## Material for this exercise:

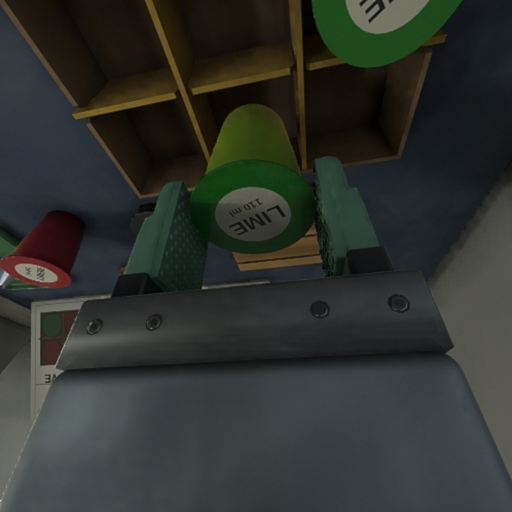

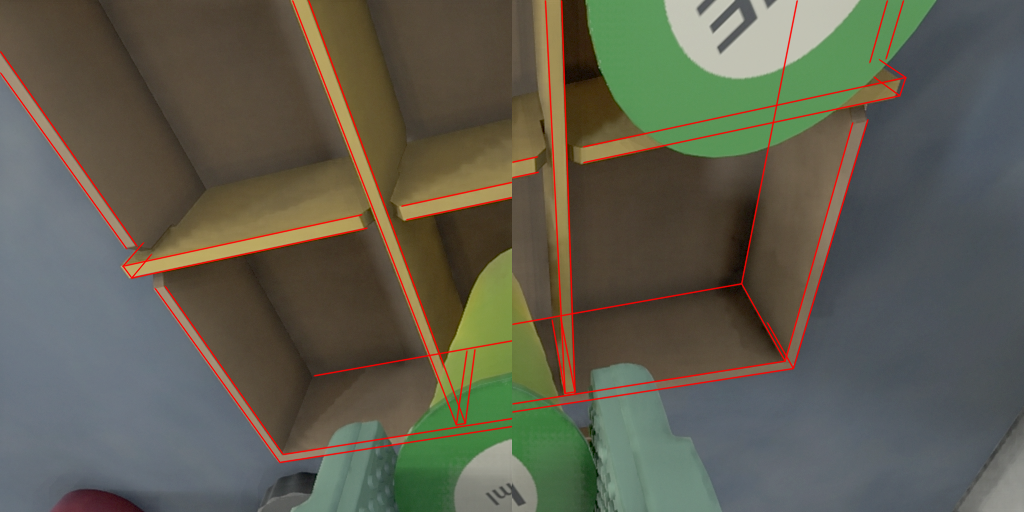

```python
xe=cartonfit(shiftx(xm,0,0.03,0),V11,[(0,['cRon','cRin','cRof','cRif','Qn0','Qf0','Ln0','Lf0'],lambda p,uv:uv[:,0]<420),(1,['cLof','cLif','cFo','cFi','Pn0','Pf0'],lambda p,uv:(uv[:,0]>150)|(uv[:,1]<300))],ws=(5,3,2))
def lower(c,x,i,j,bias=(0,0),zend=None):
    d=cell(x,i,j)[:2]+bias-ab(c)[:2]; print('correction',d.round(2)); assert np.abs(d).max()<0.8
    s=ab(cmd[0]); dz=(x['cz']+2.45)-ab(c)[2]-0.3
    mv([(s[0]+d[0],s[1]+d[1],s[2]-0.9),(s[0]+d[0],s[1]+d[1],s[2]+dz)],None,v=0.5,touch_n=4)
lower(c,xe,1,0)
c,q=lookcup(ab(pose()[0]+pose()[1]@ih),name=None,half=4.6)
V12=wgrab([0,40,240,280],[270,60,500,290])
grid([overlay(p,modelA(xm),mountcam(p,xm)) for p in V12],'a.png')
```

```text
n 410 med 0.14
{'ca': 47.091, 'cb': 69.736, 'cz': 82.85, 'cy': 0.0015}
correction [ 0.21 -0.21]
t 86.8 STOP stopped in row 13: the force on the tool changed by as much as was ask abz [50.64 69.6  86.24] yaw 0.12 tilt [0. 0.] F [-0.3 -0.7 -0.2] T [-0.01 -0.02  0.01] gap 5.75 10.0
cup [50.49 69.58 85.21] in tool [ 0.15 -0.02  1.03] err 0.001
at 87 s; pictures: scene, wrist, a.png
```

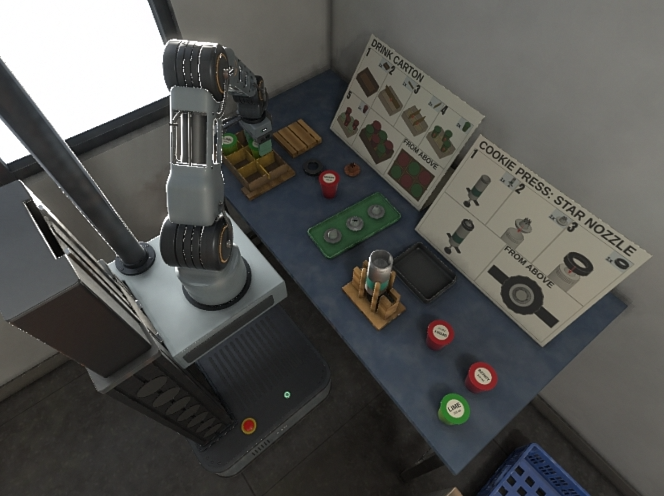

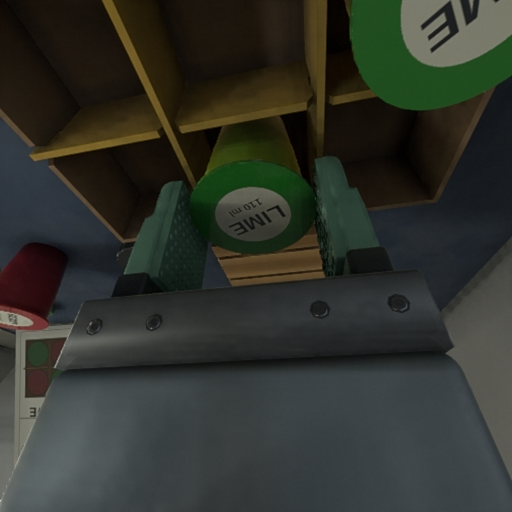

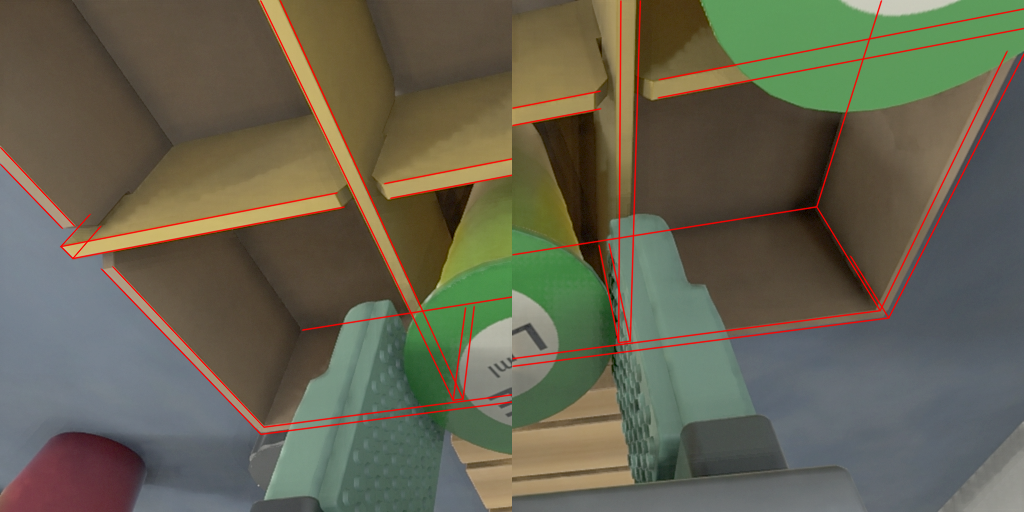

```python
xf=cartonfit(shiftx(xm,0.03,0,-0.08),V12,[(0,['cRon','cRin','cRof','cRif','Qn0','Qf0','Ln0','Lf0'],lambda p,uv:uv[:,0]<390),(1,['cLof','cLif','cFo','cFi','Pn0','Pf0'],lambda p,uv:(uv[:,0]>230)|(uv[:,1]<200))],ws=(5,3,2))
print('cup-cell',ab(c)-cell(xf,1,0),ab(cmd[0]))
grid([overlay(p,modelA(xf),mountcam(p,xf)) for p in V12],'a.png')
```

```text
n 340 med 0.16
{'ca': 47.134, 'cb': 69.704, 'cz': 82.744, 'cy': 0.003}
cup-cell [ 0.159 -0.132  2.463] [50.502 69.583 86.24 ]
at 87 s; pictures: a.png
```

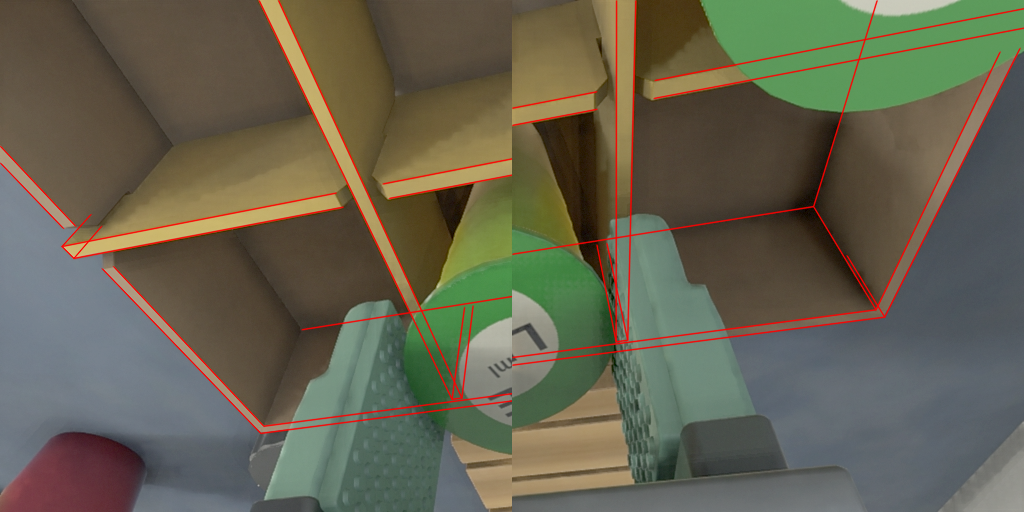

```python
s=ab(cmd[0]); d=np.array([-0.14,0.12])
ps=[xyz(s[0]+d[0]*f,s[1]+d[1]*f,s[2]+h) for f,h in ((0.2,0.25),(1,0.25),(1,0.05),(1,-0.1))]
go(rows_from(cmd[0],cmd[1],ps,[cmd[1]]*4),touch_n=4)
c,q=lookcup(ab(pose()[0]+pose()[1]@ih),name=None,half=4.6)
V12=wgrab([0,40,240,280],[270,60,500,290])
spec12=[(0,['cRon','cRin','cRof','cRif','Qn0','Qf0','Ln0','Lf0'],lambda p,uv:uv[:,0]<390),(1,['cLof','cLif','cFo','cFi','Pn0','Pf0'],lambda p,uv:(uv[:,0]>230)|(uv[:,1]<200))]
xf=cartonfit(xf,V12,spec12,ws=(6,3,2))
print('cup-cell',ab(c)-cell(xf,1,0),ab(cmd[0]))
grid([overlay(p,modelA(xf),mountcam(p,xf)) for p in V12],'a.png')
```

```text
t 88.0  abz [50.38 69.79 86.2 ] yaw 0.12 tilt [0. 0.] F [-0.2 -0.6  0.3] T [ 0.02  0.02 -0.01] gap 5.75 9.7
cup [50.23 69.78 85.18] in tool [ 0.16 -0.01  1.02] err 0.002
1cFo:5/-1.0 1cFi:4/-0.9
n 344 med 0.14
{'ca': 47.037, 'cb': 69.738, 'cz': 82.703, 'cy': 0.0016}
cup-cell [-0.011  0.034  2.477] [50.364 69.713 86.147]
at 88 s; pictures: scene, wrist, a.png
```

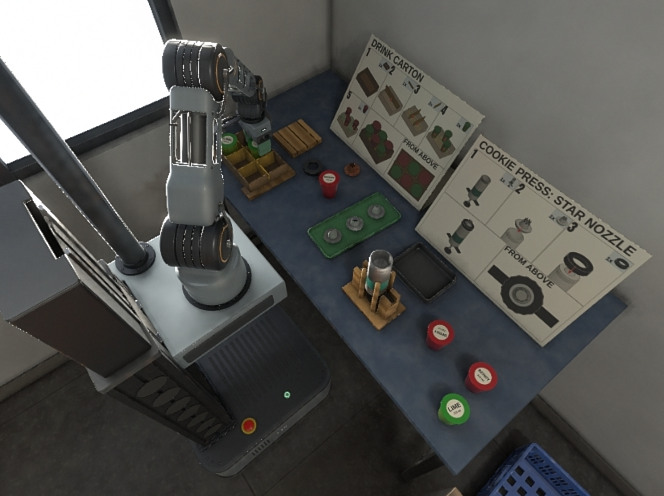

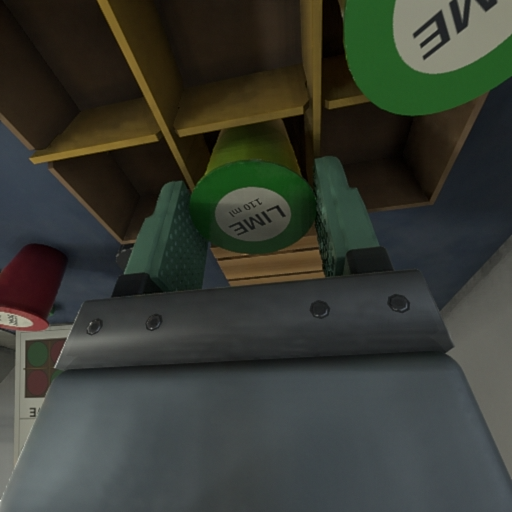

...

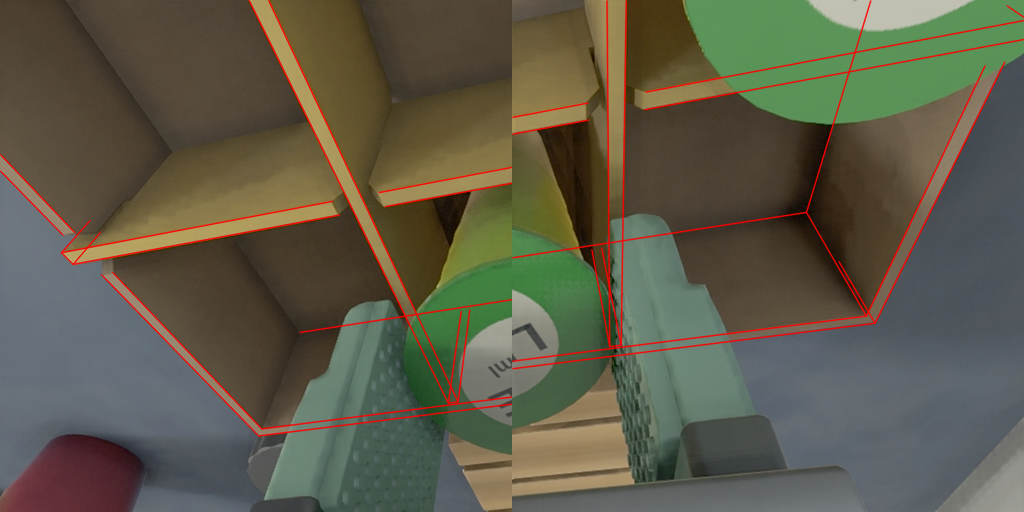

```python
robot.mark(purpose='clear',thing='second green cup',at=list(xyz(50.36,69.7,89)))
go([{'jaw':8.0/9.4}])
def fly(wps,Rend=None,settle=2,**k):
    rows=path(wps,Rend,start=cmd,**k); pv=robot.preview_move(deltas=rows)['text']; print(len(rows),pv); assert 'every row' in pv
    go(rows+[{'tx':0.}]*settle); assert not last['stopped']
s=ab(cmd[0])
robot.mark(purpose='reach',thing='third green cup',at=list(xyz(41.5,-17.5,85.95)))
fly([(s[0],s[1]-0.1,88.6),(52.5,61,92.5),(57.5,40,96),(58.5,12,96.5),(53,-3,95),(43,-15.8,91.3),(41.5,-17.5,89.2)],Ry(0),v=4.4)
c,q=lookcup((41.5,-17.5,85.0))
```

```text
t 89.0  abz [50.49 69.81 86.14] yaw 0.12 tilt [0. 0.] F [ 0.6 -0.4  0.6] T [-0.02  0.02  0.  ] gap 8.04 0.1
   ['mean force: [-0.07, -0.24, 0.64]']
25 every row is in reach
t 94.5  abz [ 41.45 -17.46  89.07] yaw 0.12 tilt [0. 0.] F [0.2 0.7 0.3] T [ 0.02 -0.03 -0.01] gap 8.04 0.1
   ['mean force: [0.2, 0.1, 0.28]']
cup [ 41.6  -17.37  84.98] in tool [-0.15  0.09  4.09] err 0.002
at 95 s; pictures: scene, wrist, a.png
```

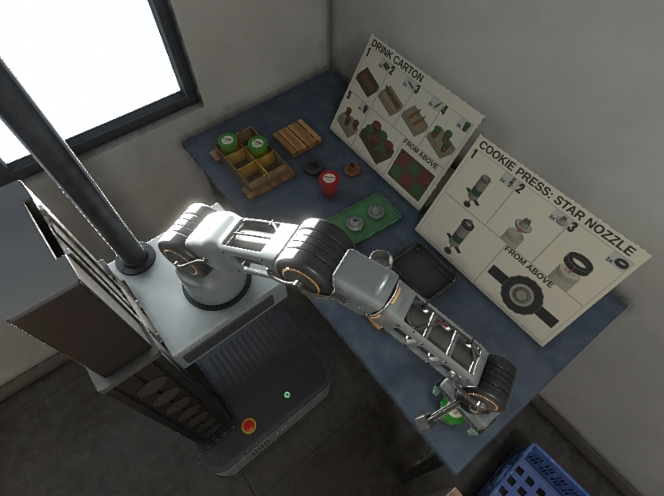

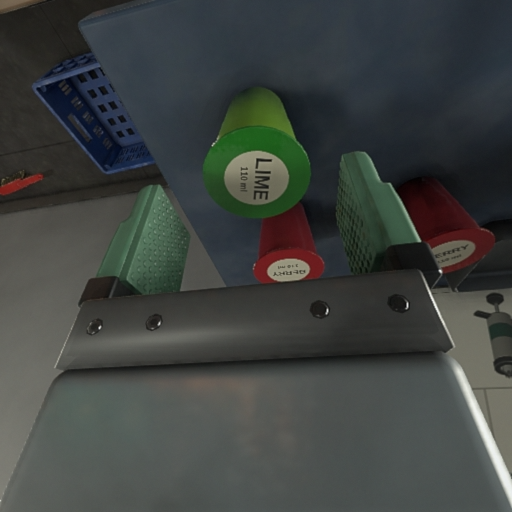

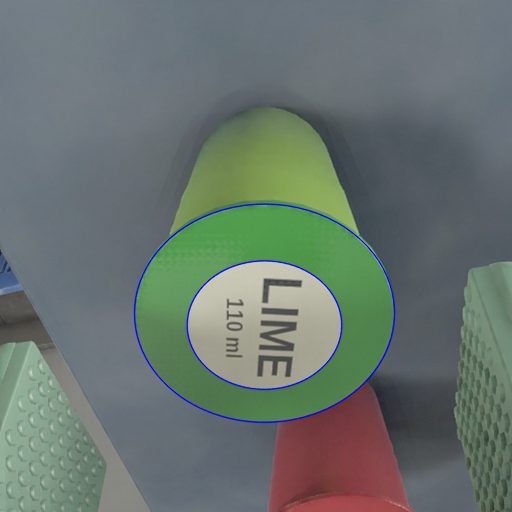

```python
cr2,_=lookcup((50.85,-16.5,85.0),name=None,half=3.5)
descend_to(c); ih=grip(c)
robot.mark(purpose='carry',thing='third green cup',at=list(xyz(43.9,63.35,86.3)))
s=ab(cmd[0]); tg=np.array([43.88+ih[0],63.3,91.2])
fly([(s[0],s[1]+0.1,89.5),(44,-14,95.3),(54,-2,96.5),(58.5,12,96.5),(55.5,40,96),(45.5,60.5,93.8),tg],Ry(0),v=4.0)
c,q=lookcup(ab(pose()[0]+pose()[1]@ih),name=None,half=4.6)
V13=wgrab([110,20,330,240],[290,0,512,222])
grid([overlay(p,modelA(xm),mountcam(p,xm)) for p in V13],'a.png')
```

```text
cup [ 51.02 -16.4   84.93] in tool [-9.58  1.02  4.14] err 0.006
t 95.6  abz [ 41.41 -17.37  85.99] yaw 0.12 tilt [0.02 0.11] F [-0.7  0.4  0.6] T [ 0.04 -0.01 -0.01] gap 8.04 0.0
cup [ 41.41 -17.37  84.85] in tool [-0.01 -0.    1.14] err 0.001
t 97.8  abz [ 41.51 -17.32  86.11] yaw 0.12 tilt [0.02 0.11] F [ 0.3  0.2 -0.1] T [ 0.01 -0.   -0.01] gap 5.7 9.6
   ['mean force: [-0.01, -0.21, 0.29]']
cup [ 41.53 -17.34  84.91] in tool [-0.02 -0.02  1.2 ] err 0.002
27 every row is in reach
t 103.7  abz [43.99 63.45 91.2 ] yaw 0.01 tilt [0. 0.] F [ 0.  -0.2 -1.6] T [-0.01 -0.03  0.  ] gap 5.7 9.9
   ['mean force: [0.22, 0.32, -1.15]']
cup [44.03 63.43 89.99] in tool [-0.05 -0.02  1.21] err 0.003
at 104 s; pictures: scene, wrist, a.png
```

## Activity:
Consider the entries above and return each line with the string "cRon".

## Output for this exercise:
xe=cartonfit(shiftx(xm,0,0.03,0),V11,[(0,['cRon','cRin','cRof','cRif','Qn0','Qf0','Ln0','Lf0'],lambda p,uv:uv[:,0]<420),(1,['cLof','cLif','cFo','cFi','Pn0','Pf0'],lambda p,uv:(uv[:,0]>150)|(uv[:,1]<300))],ws=(5,3,2))
xf=cartonfit(shiftx(xm,0.03,0,-0.08),V12,[(0,['cRon','cRin','cRof','cRif','Qn0','Qf0','Ln0','Lf0'],lambda p,uv:uv[:,0]<390),(1,['cLof','cLif','cFo','cFi','Pn0','Pf0'],lambda p,uv:(uv[:,0]>230)|(uv[:,1]<200))],ws=(5,3,2))
spec12=[(0,['cRon','cRin','cRof','cRif','Qn0','Qf0','Ln0','Lf0'],lambda p,uv:uv[:,0]<390),(1,['cLof','cLif','cFo','cFi','Pn0','Pf0'],lambda p,uv:(uv[:,0]>230)|(uv[:,1]<200))]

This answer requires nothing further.